The Science Sunday at Glasgow University on the 14th of June was a great way to mark the end of the 2015 Glasgow Science Festival. The event encapsulated everything that the festival aims to do: Get people of all ages interested and engaging with science.
The event could be described as a mini science festival. There were stands and activities over the course of the 6 hours in the university’s Hunter Halls, which students typically associate with dreaded exams, although on the day, the halls were packed full of excited people. These stands covered a variety of subjects from all areas of science, including investigating the dietary requirements necessary to grow strong bones, building structures of DNA, discovering what is required to be an effective long jumper, and a competition based on how many step-ups participants could do in a minute. All stands were supported by friendly science festival volunteers and numerous recognisable university lecturers and staff, all keen to communicate science and research.
As well as the stands in Hunter Halls, there were additional exhibits and activities upstairs in the Hunterian Museum (which is always well worth a visit, even without this extra incentive). There were stalls that explained how structures on insects such as beetles and butterflies give them colours that differ from those given by pigmentation and another that showed how 3D printing could be a useful tool in repairing nerve damage. The researchers at the stall I was most drawn to talked about bone structure. There were many specimens available to observe and hold in order to help explain how bones vary between species and what structural adaptations they have in order to be able to perform a diverse range of tasks, such as the hollow bones birds have to decrease their weight.
Other events hosted throughout the day included talks, demonstrations and a science-themed pantomime that will be performed in full at the Edinburgh Fringe Festival. (Who doesn’t love panto?!) These events allowed me to gain a perspective of what this day is really about: how children can engage with science outside of the classroom. Worth noting is the ‘Superhero Science’ talk, which explained the science behind certain superhero powers. Superhero powers such as camouflage and the ability to hang from ceilings are actually seen in nature with the cuttlefish and the gecko respectively. The idea of editing the human genome to insert the genes responsible for these ‘superpowers’ and create a real-life superhero really captured the imaginations of the children. The talk was topped off with the audience having to navigate its way via ‘video link’ to stop a supervillain, Dr Jean Splice (pun alert), from taking a supervirus created in a lab in the university. Even one of the Professors of Genetics at the university, Kevin O’Dell, even had a cameo as an evil security guard in the video. The outcome of this in the session I was present in was a superhero with the power to control electricity, camouflage and the ability to read minds, gaining the not-so-catchy name of Super Cool Dude of Doom. Needless to say, the kids were fascinated.

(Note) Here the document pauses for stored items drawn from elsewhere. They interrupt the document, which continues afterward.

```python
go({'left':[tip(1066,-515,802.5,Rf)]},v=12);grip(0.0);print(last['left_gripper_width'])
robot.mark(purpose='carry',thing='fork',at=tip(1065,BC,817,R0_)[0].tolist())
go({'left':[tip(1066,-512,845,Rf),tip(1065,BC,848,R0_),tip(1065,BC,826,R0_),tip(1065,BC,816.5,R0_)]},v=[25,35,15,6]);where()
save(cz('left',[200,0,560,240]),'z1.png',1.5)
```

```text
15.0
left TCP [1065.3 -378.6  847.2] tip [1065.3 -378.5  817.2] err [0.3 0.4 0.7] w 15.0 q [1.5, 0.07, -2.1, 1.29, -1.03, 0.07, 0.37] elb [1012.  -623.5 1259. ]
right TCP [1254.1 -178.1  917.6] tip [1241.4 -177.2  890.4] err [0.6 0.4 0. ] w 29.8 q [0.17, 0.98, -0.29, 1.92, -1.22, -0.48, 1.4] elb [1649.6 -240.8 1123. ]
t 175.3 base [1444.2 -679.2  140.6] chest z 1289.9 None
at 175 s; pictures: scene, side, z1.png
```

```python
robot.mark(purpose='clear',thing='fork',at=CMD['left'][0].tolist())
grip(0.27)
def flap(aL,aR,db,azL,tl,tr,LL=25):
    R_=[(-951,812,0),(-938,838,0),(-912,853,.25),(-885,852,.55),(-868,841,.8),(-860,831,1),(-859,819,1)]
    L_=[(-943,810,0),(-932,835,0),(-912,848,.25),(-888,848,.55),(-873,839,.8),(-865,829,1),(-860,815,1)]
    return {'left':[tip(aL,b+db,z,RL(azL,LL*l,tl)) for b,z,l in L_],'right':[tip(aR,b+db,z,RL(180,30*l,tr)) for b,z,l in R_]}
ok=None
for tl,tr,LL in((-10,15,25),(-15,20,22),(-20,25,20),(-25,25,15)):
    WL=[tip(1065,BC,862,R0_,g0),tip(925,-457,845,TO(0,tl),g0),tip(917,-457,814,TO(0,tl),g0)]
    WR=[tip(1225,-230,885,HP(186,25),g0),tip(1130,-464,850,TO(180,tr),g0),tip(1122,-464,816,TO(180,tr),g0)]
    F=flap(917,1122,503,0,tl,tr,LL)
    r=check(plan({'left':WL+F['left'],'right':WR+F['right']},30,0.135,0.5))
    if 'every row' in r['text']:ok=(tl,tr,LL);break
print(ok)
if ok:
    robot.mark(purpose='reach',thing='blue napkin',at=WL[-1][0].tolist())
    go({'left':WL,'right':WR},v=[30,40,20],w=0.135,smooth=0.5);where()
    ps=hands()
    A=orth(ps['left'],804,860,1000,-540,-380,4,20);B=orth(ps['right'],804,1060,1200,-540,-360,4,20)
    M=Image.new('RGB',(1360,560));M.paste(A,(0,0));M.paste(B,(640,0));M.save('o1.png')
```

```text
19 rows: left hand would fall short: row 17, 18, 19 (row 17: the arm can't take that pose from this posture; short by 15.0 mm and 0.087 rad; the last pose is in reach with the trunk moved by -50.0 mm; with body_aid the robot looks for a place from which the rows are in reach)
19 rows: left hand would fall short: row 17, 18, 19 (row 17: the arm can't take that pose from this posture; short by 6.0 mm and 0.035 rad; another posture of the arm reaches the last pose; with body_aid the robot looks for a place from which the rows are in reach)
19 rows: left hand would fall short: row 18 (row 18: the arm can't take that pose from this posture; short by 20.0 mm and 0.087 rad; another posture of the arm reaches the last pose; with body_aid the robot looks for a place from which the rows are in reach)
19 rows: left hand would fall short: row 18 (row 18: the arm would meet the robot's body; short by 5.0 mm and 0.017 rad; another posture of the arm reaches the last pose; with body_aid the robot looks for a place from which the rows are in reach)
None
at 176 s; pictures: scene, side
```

Whilst I found that, as a science student, there were a few points of interest, I think that Science Sunday is best described as a family event, and a very good one at that. These are the sort of events that are needed to get children engaged in science, and to show them that it can be performed outside of the classroom, in a less controlled environment. Getting a child to sit for an hour in a lecture theatre and remain interested is an extraordinary feat; it’s often quite difficult for students to even manage that.
Overall, the format of Science Sunday lends itself very well to the Science Festival as a whole. While the science festival has events which cater to all ages, this event allowed a platform for a broad spectrum of disciplines to come together in a family-focused manner. Science Sunday reminded me of how many scientists’ dreams began in childhood, with their scientific curiosity sparked by events such as this one. Knowing the joy of discovering science at a young age is one thing; being able to inspire it is another. A huge congratulations to the GSF team for exciting the minds of so many young people, and inspiring the next generation of scientists.